First and foremost, understand your practice’s needs and priorities. An appropriate plan type and/or plan setup depends a lot on what’s most important to your practice. Realizing that determining the type of plan for your practice will be your responsibility, you should ask yourself a number of questions. For example, are you more concerned with attracting and retaining the best employees? Or is maximizing the amount you personally can save for your retirement a more important consideration. (See insert bottom page 10: Key Reasons for Offering a Workplace Retirement Plan.)

Determine an appropriate type of retirement plan:

The most common retirement plans can be thought of in 2 categories: plans for sole proprietors and plans for businesses with employees. Most dental practices have full-time employees. For those practices, SEP-IRA, SIMPLE IRA, or 401(k) plans are options. If your practice doesn’t have fulltime employees beyond your spouse, you can set up a SEPIRA or Self-Employed 401(k) plan.

Some important questions in determining an appropriate plan type are:

  • Does the practice have full-time employees?
  • Will the practice be able to (or even required to) contribute money into employee’s accounts?
  • Will employees be allowed to contribute to the plan?
  • How much tax advantaged savings is possible in the plan?
  • How much will the plan cost, to the practice and to you and your employees as participants in the plan?
  • How much administrative responsibility will be involved for your practice?

There is no magic formula for finding an appropriate plan. However, there are a couple of basic trade-offs between retirement plan types. Generally the greater the number of contribution types offered by a plan and the greater number of plan features the more the cost and administrative responsibilities a plan will have. Also, the more service and support that you and your employees receive the more a plan will cost. (See sidebar: What’s the Right Retirement Plan Type for My Practice?)

Another thing to consider is the future. If you expect your practice to grow or plan to add employees you might want to opt for a more robust, plan now.

Retirement Plan Design Considerations

Some retirement plan types won’t require as many choices to be made from a plan design perspective. Other plan types could be more flexible and may provide you more options.

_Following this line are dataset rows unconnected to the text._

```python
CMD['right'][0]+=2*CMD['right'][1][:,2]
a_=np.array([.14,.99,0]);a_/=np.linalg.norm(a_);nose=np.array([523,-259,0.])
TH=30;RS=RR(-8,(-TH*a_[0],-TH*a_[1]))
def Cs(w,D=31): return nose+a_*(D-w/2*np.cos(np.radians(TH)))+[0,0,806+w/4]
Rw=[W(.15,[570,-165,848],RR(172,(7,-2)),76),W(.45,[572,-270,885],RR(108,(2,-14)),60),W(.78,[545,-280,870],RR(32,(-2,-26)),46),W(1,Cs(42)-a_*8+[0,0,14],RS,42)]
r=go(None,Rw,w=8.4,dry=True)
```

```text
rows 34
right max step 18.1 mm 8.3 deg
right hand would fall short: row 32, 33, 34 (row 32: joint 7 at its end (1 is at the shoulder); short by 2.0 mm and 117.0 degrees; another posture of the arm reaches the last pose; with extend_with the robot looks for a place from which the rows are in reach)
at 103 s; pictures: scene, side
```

Some plan design factors to consider:

  • Employer match: will your practice match contributions of your employees? Various match amounts and formulas exist, but as a general rule an employer match will help to maximize the amount you and your employees can save. And remember, contributions your practice makes on behalf of your employees may be a deductible business expense.
  • Eligibility: How long will new employees have to work before they can participate in the retirement plan? Consider your employee turnover rate when determining your plan’s eligibility requirements.
  • Vesting: How long will it be before employees are vested in the contributions that the practice has made on their behalf? If an employee leaves, they are entitled to all of the money they have contributed. However, your plan can specify an appropriate vesting period for certain contributions that your practice makes on behalf of plan participants.
  • Loans and withdrawals: Some 401(k) plans allow employees to borrow from their retirement plan account or make withdrawals under certain circumstances. Although employees often like these options, they can add to the administrative responsibilities for your practice.
  • Investment options: Some plans require the employer to select a range of investment options for the plan. Others leave all investment choices up to the individual participants in the plan.

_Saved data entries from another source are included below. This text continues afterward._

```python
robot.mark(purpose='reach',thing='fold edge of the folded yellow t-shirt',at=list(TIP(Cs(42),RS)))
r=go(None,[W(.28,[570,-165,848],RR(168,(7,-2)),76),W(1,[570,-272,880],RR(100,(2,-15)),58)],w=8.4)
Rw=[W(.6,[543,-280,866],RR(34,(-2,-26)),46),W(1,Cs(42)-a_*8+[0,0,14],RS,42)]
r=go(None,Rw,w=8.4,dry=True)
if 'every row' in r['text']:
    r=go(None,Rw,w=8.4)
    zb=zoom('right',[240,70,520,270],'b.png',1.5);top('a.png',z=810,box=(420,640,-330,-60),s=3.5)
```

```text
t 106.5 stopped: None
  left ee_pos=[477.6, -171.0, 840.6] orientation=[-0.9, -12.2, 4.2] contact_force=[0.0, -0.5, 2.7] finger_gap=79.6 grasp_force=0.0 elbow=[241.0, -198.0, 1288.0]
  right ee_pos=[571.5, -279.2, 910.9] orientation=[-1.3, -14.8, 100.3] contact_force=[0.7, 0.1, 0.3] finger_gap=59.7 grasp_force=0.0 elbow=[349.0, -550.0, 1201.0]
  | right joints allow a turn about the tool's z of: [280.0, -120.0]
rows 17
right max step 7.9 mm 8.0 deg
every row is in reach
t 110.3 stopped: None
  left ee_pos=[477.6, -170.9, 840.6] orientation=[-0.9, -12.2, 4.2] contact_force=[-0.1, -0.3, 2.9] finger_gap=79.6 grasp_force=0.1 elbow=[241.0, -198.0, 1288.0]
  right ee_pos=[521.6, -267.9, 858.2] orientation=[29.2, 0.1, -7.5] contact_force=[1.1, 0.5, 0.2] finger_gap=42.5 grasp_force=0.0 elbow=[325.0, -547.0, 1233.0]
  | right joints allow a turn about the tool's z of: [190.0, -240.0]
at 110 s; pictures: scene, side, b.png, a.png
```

There are a number of other considerations for selecting and implementing an appropriate workplace retirement plan.

Be sure you understand all the costs involved in your plan. You need to understand the costs that your practice will pay, including set-up fees and ongoing administration fees. You also need to understand and distinguish between plan level costs, generally payable by the practice and participant-level costs payable by participants in the plan. Some plan providers allow you to structure the plan so that certain plan level expenses are partially or wholly paid by plan participants. Also keep in mind that asset-based fees are also part of the total cost of your plan.